In this context, becoming part of a cooperative can be professionally and socially transformative for women. For instance, Nandini has gone from earning between Rs.15,000 to Rs.20,000 a month, to earning Rs.50,000 or more from selling her produce. On some months, that figure can be as high as Rs.80,000.

Critical to her income is selling dehydrated moringa (drumstick) leaves to the private sector through the cooperative. In fact, she makes Rs.20,000 per month just from selling moringa leaves, harvesting an impressive 500kgs or more of moringa leaves from some 400 trees on her plantation.

ILO gave her seeds and plants that have helped her set up a thriving farm, so she also gets additional income from growing papayas, bananas, pineapples, eggplant, cassava and green chillies - all this in an area where an entire family earns only around Rs.30,000 per month on average.

PTK set to expand under EMPOWER

“The next step is we would like to see is their produce exported overseas,” says Cooperative Development Officer, Sivabalasingham Balasundaram, emphasising the need for innovation and value-additions that will boost the income of the producers.

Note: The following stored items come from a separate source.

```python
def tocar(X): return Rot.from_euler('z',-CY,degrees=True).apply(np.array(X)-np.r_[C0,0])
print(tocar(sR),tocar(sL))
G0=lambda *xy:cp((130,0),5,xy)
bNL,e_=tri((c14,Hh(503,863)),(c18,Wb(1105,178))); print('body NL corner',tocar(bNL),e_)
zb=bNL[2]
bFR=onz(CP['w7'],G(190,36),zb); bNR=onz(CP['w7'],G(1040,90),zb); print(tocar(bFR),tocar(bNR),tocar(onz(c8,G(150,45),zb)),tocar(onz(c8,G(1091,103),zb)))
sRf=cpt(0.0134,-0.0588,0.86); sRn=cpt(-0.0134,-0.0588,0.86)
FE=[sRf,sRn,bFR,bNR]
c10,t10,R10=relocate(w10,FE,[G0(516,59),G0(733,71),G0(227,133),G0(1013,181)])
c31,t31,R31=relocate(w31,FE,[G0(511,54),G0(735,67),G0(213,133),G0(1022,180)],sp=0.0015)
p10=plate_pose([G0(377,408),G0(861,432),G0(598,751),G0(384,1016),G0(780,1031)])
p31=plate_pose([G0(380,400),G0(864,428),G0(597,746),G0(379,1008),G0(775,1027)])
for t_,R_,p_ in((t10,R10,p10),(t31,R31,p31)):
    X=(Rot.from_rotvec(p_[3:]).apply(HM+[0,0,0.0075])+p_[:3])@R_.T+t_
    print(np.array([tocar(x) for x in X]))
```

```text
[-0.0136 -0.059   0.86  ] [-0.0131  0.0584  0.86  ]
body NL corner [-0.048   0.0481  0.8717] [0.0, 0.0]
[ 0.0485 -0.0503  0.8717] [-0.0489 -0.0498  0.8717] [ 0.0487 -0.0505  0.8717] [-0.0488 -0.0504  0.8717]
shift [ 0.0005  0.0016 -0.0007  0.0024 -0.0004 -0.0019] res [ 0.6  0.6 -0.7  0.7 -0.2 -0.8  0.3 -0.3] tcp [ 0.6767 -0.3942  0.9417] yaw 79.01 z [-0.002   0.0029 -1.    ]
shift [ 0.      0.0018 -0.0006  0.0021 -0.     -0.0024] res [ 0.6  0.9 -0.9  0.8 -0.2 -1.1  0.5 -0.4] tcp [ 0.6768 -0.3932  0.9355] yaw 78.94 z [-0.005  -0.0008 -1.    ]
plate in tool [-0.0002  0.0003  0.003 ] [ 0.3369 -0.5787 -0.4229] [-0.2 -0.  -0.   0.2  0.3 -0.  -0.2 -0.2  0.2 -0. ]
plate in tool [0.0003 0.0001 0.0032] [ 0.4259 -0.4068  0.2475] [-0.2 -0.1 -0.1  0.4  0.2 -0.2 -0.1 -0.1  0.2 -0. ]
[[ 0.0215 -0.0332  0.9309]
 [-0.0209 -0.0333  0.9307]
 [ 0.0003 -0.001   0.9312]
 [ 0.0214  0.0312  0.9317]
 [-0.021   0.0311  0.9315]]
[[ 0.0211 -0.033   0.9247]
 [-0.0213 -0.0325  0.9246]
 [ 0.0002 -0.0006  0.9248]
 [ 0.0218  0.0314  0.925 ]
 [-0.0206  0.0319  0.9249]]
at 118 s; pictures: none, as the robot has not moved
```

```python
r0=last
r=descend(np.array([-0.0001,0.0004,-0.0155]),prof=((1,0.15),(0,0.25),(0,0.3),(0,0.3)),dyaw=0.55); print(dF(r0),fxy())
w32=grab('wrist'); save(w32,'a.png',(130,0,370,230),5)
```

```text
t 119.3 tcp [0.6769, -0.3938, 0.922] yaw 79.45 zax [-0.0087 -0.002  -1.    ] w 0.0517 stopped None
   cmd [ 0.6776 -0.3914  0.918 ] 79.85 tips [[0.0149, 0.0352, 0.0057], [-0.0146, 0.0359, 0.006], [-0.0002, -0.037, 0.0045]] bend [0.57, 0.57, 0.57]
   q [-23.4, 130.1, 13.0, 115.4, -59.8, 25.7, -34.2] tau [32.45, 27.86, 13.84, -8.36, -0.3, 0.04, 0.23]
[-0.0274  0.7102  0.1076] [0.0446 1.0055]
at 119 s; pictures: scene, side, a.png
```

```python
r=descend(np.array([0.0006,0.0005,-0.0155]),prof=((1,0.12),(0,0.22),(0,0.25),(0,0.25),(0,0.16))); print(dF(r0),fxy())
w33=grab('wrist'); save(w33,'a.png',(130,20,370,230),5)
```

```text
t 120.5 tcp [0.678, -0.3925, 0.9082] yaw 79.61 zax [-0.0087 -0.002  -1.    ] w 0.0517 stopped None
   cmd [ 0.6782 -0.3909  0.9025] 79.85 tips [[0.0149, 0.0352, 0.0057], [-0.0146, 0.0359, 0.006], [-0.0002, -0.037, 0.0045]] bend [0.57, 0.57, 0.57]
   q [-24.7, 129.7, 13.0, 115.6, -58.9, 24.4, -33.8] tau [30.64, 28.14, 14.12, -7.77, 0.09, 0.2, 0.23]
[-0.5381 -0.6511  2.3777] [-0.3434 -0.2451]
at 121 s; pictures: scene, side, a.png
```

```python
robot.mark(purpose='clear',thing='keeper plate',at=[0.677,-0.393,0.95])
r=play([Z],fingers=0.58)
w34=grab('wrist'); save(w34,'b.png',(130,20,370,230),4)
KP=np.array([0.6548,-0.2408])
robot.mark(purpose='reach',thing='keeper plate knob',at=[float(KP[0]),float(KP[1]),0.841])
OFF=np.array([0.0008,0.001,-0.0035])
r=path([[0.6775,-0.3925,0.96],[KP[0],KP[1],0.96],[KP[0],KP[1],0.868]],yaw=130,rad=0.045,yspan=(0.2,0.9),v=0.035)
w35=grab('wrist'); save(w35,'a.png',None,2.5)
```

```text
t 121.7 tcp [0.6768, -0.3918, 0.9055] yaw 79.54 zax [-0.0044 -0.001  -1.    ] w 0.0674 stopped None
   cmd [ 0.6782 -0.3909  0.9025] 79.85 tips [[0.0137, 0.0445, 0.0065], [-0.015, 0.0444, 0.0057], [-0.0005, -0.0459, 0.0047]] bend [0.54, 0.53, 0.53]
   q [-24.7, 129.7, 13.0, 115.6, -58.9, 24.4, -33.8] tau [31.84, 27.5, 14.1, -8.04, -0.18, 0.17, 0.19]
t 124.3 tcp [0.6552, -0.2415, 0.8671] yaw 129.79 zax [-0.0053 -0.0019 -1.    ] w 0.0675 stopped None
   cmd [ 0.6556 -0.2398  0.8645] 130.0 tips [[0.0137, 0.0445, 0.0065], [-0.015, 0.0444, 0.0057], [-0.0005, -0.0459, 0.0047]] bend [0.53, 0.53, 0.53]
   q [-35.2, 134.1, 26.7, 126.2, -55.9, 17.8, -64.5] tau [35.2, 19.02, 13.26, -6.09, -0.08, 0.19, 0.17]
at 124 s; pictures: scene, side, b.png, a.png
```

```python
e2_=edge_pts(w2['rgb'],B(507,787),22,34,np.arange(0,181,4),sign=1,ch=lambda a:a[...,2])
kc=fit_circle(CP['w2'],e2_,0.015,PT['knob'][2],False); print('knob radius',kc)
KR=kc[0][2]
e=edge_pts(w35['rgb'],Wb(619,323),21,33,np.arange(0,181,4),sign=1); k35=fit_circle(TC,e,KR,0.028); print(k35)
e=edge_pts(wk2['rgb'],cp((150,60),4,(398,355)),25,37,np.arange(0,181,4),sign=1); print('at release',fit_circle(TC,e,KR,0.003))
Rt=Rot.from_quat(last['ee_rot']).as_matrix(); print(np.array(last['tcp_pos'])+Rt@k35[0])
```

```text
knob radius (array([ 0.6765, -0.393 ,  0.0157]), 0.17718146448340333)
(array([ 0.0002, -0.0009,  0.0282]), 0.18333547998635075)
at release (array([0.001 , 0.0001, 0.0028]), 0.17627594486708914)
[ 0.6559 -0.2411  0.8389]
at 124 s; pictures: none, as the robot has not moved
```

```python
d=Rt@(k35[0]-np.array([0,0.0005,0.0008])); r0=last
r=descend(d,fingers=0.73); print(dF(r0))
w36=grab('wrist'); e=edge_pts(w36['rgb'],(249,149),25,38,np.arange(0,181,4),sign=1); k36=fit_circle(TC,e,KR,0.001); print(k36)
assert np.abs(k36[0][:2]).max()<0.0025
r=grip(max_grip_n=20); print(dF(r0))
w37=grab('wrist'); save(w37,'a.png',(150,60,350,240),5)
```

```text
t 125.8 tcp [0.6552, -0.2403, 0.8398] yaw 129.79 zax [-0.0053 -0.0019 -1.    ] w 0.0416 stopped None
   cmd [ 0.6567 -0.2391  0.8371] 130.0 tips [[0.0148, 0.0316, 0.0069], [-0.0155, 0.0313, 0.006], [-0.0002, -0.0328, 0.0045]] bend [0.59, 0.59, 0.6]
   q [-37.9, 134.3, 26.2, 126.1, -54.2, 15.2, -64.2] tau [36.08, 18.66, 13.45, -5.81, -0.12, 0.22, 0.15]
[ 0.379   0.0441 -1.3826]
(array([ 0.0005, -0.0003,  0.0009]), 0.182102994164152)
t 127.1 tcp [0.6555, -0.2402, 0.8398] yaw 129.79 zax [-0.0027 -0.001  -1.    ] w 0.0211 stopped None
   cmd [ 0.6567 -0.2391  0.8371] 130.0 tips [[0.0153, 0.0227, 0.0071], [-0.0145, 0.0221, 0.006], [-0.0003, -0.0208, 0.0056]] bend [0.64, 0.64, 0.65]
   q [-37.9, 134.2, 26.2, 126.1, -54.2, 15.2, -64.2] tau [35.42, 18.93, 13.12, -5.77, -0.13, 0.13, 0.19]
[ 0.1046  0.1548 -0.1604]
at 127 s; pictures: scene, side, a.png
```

As part of his responsibilities he carefully monitors their records and financial transactions, and says that PTK’s great strength has been how hard they have persevered in the face of considerable odds.

Having joined the cooperative, the women say they have learned diverse skills including financial management, organic farming and business negotiation. With a drought plaguing the area, learning new agricultural practices around water management, crop diversification and irrigation techniques have been particularly critical, says Krishnakumar Jayaranjini, a former president of the cooperative.

Challenges remain for the cooperative but under the EMPOWER project they hope to expand their membership from 8 GN divisions to 19, adding hundreds of new members along the way. Standing on the cusp of this big change, the group can see just how far they have come.

“When we started, it was not possible for us to get even Rs.1000 as a loan, but now our community approaches us to supply micro-credit,” Jayaranjini says with pleasure. She believes such schemes support the broader goal of reconciliation in the community.

“Normally, conflicts rise on economic grounds and due to unequal access to resources. We are changing that, people are becoming more empowered, and they have many sources of income as we build good business connections with other communities,” she says, adding simply, “It motivates everyone to think in a peaceful way.”